Many organizations already are considering the merits of hiring more mature workers not only for entry-level positions but with the goal of developing them to assume greater roles and responsibilities. They need to ask and answer not only the tough questions but the right questions of both their applicants and their own organizational practices.

To survive in the long term, the hearing health care field must adopt many of these practices and create their own “future scope” that can be enhanced through the practice of “boomers hiring boomers” where feasible. These philosophical changes throw much of the conventional wisdom out the door because of the lack of an established ‘”farm system” to grow our own.

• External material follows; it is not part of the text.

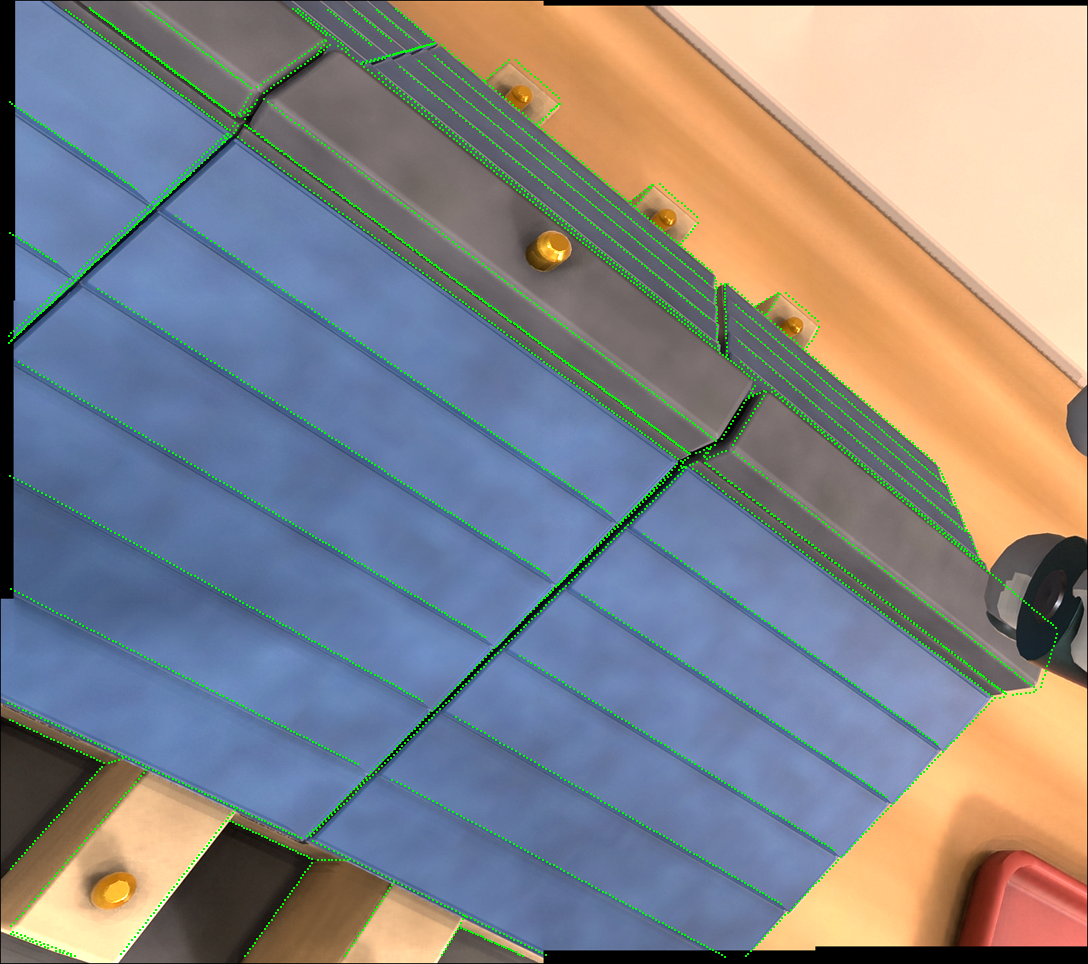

This change is only the first in a number of steps our industry must take to adequately grow and perpetuate our field and be able to meet the increasing needs of our impending and rapidly advancing “age boom.”

References

  1. Dyvhtwald, K. (1996). Age Power: How the 21st Century Will Be Ruled by the New Old. New York: Penguin Putnam Inc.
  2. Dychtwald, K., Erickson, T., Morrison, R. (2006). Workforce Crisis: How to Beat the Coming Shortage of Skills and Talents. Boston: Harvard Business School Press.

Resources

  • Cohen, J.D. (2006). The aging nursing workforce: How to retain experienced nurses. Journal of Healthcare Management, 51 (4): 233-45.
  • Haeberle, K., Herzberg, J., Hobbs, T. (2009). Leading the multigenerational work force. Healthcare Executive Journal, September/October, pp. 62-67.
  • Mathiason, G.G., Chagala, L.C., Reed, A.J., et al. (2004). Strategic initiatives for the changing workforce. Available online at www.littler.com/publication-press/publication/strategic-initiatives-changing-workforce.
  • Society for Human Resources Management, (2004). Leadership styles series part II: Leadership styles: Generational differences. Briefly Stated, pp. 1-7.